Goodness laughter

Value Your Goodness

Only the goodness of people––you and me––can elevate the world

Your core values are the bedrock from which sprout your thoughts, actions, and reactions. They are the markings on your moral compass that identify whether a thought or an act aligns with your values or is astray. Core values for your life give you bearings.

Goodness is the single, all-encompassing, foundational core value of LRN LAF LUV LIV for LYF. Goodness has a quality that infuses your life’s actions with outcomes that are truly valuable and elevating.

Goodness is the necessary ingredient for any other value to have merit; a value without goodness as its underpinning will stray you from the way of experiencing an elevated life. The value of honesty is not the best policy when absent goodness—honesty can turn brutal or careless. The values of commitment, competence, and courage sound good, but without goodness can be used for harm and hatred. All other values lose their moral standing when not bathed in goodness.

The fingerprints of goodness are all over LRN LAF LUV LIV for LYF. Goodness is embodied and imbued in your life’s strategy, your life’s mission, and your life’s vision. It is mandatory for an elevated life. It is front and center in the philosophy’s platinum rule:

Do goodness always, to yourself and others.

But what is goodness? How does one define it? Your goodness is expressed by acting and responding in ways that are good for you and good for others such that it can draw out the better sides (the goodness) in everyone. Everything you do in life expresses your goodness or detracts from it. Goodness—as a core value—should be your norm on how you think, act, and respond.

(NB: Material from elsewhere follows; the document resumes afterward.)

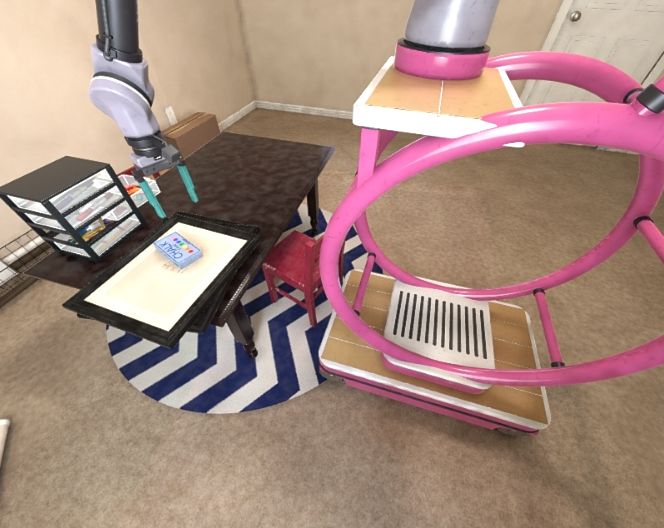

Opening doors for others to help them through, smiling when you greet someone, sending a nice message to someone to uplift his or her spirits—these are examples of actions embodying goodness.

Responding to someone’s negativity in a way that diffuses the tension, saying you are sorry when you have hurt someone’s feelings, saying thank you and please to show their actions are appreciated—these are examples of responses embodying goodness.

Finding inspiration in the goodness of others, wanting to better yourself, analyzing alternatives and making decisions based on your core values—these are examples of thoughts that embody goodness.

These examples may seem small. But pebbles of goodness cast positive ripples that can stretch far and wide as good deeds are duplicated and multiplied. Your simple smile uplifts the spirits of someone who carries that forward to the next person he or she encounters. A returned smile energizes you further which is carried to your next encounter and smile. Goodness is exhibited in many ways and many sizes.

Goodness is constructive—it creates value rather than destroys value. Goodness is positive—it generates energy rather than saps energy. Goodness is beneficial—it helps the self and others rather than self-mutilates and maims.

Goodness is not a rigid set of rights and wrongs, and it is not a set of impossibilities. Goodness is situational and sensible. It is said that the Chinese teacher Confucius did not define goodness for his disciples for he believed that they would feel it and recognize it as they practiced it in different situations, and from those feelings and recognitions they could develop their own goodness further.

Many variations of the “golden rule” have been taught, shared, and preached for over two dozen centuries in various cultures. While not definitions of goodness per se, these can serve as directional statements to help foster a recognition of and provide guidance toward goodness. “What is hateful to you, do not do unto others” allows one to mentally feel what it would be like and avoid actions contrary to goodness. “Do unto others as you would have them do unto you” allows one to identify possible actions that may have goodness associated with them. These statements are helpful as one practices doing deeds of goodness and works toward embodying goodness as a habit in every thought and action.

One knows he or she is living with goodness when the outcomes of daily actions grow true wealth in yourself, give true worth to others, and provide moments of personal and divine elevations. Goodness is universal and has always been the right path throughout the centuries. Even in sixth century BCE the ancient Chinese philosopher Lao Tzu wrote:

“Treat those who are good with goodness, and also treat those who are not good with goodness. Thus goodness is attained.”

In more modern times, in the 1700’s, Benjamin Franklin would begin his day asking himself, “What good shall I do this day?” and end his day with, “What good have I done today?”

One may ask: If goodness is such a good way of living, why don’t we live it? And even if it is a good way of living, is it humanly possible to act always with goodness? “Why don’t we live it” presupposes that deeds of goodness are not performed. But there are innumerable deeds of goodness performed every day. A parent feeding their child, a goodnight kiss to a spouse, a smile to the neighbor, a good word to a friend. The point is taken, though, that people do bad things. That ill gossip or a bad word about someone slips from the tongue, that anger and frustration is expressed in the home, that jealousy initiates untoward behavior at a colleague. Why is this? Goodness takes more effort than apathy or evil.

As stated in Dhammapada, XII:163:

“Bad deeds, and deeds hurtful to ourselves, are easy to do; what is beneficial and good, that is very difficult to do.”

Expressing goodness is sometimes misinterpreted as weakness and acquiescing.  Goodness, however, is not passive or apathetic.  It requires a belief and a resilience that are quite strong.  Nonviolent civil disobedience acts of goodness are powerful.  Goodness does not mean that you capitulate to an abuser or oppressor.